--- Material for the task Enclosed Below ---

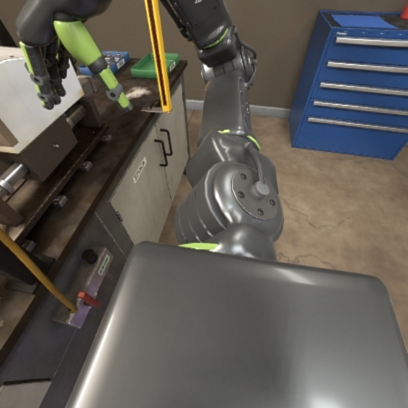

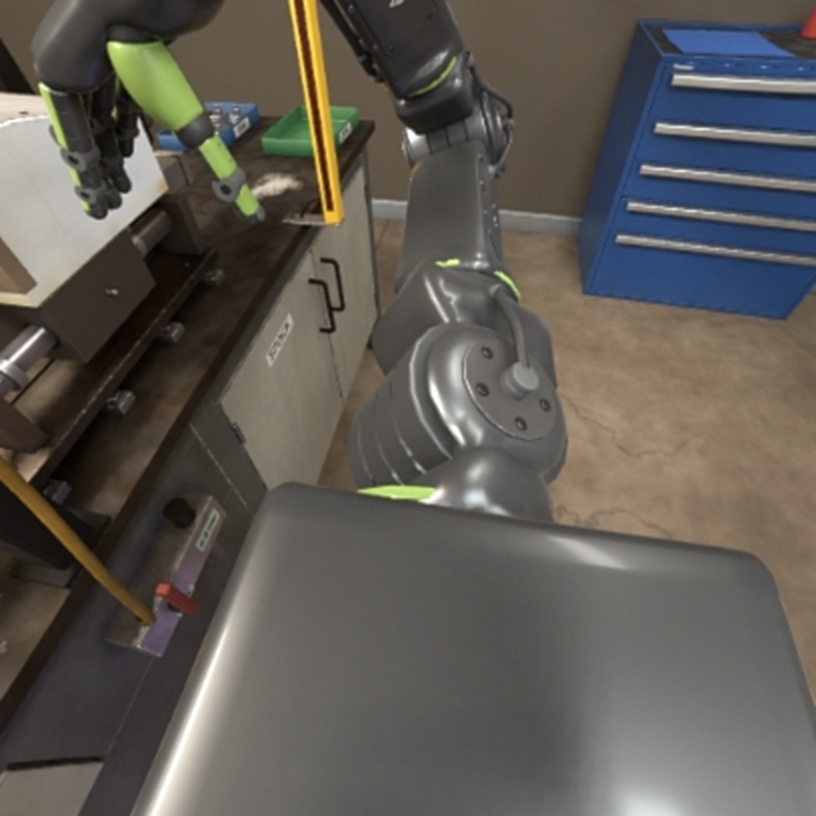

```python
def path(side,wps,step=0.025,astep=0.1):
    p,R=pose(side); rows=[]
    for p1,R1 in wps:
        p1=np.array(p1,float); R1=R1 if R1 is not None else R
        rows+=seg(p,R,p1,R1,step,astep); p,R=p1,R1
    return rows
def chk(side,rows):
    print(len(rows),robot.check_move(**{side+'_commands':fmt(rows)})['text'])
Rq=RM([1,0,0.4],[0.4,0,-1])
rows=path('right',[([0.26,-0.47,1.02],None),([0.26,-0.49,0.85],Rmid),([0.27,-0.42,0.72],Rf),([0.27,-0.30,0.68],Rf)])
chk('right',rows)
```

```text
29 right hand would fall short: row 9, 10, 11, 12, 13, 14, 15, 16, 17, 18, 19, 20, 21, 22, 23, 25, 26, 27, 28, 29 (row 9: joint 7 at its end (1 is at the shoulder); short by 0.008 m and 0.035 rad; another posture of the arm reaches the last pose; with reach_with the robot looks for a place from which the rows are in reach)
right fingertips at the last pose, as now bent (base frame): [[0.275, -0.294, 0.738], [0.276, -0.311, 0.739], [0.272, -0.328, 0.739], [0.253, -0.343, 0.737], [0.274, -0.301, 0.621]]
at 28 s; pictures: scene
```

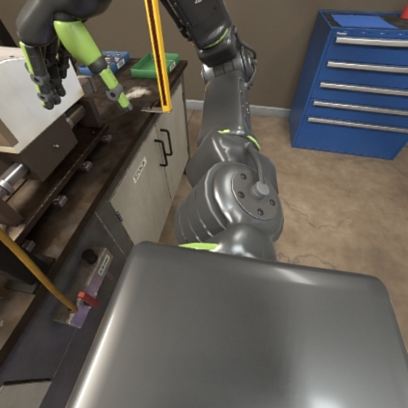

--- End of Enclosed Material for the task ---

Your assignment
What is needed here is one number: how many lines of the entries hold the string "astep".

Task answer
2